Well, I recently found myself on an airplane again, and since the airline was X (keeping it quiet) I was anxious to get on and find a suitable seat. For me, with X, a suitable seat is one on the right side of the plane next to the window. Why you ask? Well, for starters the buckles on X's flights have the funky buckles, with the little two prongs that you have to get in just right to make it snap. When you are fat like me, it is more of a challenge to get those darn little things to snap into place since you have to pull and push everything to even get it close to snapping into place. So, why do I like the seats next to the window? Since my ass takes up the entire seat, it is easier to pull the lap-belt through and have it resting - instead of snapping - when you have a window to hide your enormity and the lack of clasping.

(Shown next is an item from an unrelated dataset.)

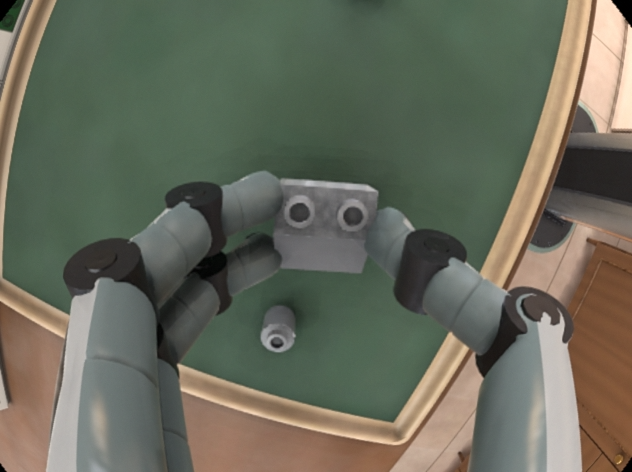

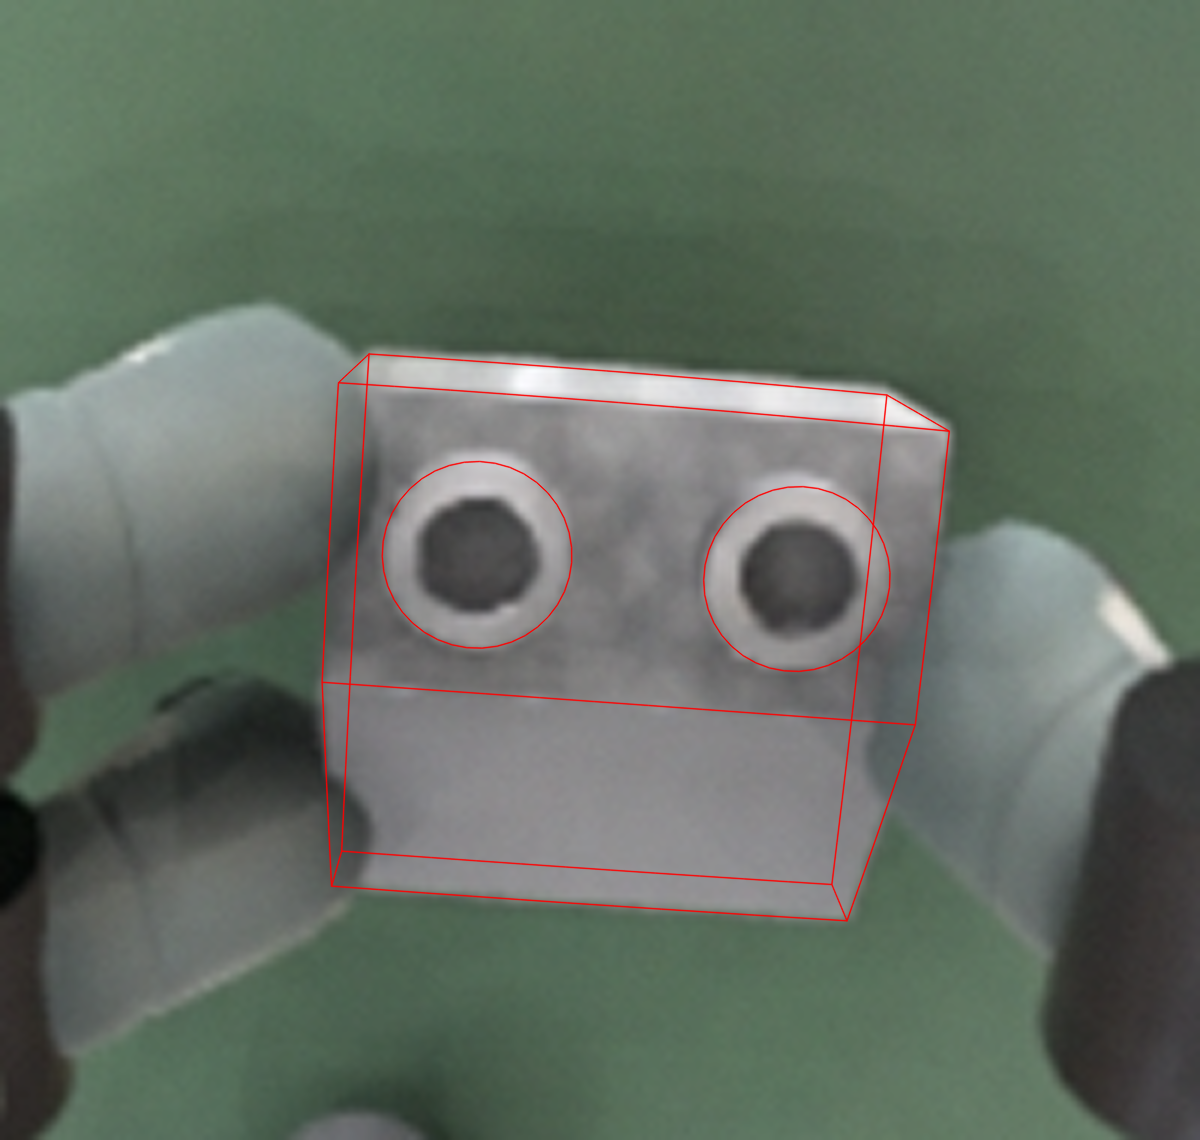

I am sure some are gasping, oh my, no seat belt ... yeah, I know. When it gets nice and bumpy, I make the extra effort of pushing back on my seat so that I can pull the belt over just that little bit extra to make it snap. On other airlines I don't seem to have a problem because they don't have the dual-prong adapter ... but X, I hate your belts. They are not fat-friendly devices. But then again, what in this world is fat-friendly other than the "crap" (notice I say crap and not food, because food would actually imply some nutrients whereas crap is nothing but empty calories that we like to make excuses for) we continue to push down our gullet on a daily basis?

My trip was interesting - learning a new city and trying to find a place to live. It's not easy moving somewhere when you know you are going to be the fattest person around. I can always feel the eyes on me whenever I go places and it can be unnerving, but then again I have learned to deal with it as a part of my life - my fat life. I had a reality check today when I woke up with numbness, yet again, all down my arms and today it took more than double my normal "come back to life" time. It got me worried and I know, I mean I know, that I have to make a change in my life and learn to be better to myself and whip my ass into shape. But, then again I always follow that with the same question ... will I just allow myself to fall back into this trap yet again? or will this time be different, for me?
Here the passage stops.